Thankfully I don't have to deal with that problem any more... I just don't listen to him any longer I've only been listening to the KING of late night radio re-runs since Jan! (that's when my streamlink ended)
Penn Jillette: We'll play along. This Antichrist—what do we call him? John Hogue: [Consulting his own book] This one is called "Mabus", m-a-b-u-s. There are a couple of ways to decode that word. M-a-b-u-s, uuh, reversed, which is a common practice in the 16th century, becomes "Subam". If you can then, uh, always replace one letter with another… Penn Jillette: Who says you can do that!? John Hogue: …the "u", the "a"; Saddam. Penn Jillette: ...as in Saddam Hussein. But what's this about moving letters around? James Randi: The rule of dropping a letter out or adding a letter is something invented by the Nostradamians, because if you add or subtract a letter, or add and subtract a letter to any word, you can make it into almost anything you want, if you move it around enough. Penn Jillette: …which is exactly what this whackjob is doing! Ladies and gentlemen, this is the very definition of bullshit.
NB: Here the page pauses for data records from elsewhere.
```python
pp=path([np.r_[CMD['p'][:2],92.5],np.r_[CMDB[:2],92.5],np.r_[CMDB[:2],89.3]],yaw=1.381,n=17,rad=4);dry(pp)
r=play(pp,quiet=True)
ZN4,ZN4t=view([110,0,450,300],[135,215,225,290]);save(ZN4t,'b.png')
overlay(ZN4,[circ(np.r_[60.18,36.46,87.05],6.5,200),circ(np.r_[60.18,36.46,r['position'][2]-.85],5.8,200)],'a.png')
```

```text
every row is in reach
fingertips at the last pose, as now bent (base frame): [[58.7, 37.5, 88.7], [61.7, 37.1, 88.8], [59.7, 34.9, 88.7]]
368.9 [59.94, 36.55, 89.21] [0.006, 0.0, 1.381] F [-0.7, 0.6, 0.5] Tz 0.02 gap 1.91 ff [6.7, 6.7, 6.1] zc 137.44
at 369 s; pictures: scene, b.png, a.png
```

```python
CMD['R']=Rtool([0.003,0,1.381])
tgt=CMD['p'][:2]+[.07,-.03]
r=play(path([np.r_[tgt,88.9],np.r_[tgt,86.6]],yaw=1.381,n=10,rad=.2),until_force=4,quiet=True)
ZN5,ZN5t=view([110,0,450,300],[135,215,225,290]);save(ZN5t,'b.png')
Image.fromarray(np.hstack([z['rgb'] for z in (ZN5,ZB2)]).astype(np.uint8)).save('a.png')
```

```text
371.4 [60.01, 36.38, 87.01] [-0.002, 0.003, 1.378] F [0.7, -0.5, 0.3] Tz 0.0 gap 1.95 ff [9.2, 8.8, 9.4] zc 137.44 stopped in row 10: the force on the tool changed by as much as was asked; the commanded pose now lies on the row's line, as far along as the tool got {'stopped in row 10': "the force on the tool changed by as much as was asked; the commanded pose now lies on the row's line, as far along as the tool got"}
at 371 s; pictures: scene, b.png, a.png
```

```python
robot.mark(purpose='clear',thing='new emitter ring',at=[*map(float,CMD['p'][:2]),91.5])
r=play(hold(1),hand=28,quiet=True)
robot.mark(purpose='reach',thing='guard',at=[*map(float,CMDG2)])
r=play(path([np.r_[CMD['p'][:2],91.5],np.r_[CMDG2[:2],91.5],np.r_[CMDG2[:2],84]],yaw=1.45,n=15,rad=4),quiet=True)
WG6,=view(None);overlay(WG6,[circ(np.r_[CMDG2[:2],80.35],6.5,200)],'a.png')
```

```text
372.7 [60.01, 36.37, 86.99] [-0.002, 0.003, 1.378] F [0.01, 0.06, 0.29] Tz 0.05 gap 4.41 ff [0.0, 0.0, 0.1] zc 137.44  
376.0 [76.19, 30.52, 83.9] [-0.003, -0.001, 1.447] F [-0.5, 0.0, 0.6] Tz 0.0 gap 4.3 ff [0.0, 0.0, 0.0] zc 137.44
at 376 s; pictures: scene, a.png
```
I only had to get as far as John Hogue to stop reading.... HogueProphecy.com | Blog, books and media on Nostradamus, global warming, prophecy, politics, and the science of meditation and evolution. John Hogue: Really bad prophet | SkepticReport Pen Jillette is right..."whack job!"
I disagree. John Hogue is one of the most intelligent people that I've had the pleasure of spending time with. His life experiences are very interesting. Being a superforecaster, as John is, there are obviously going to be those who want to discredit the work he's done through the years. Saying that John is a whack job is like saying your meteorologist is a whack job. Just because we cannot understand the methods used, and just because their forecast may not always be accurate...does not mean their forecasts aren't useful.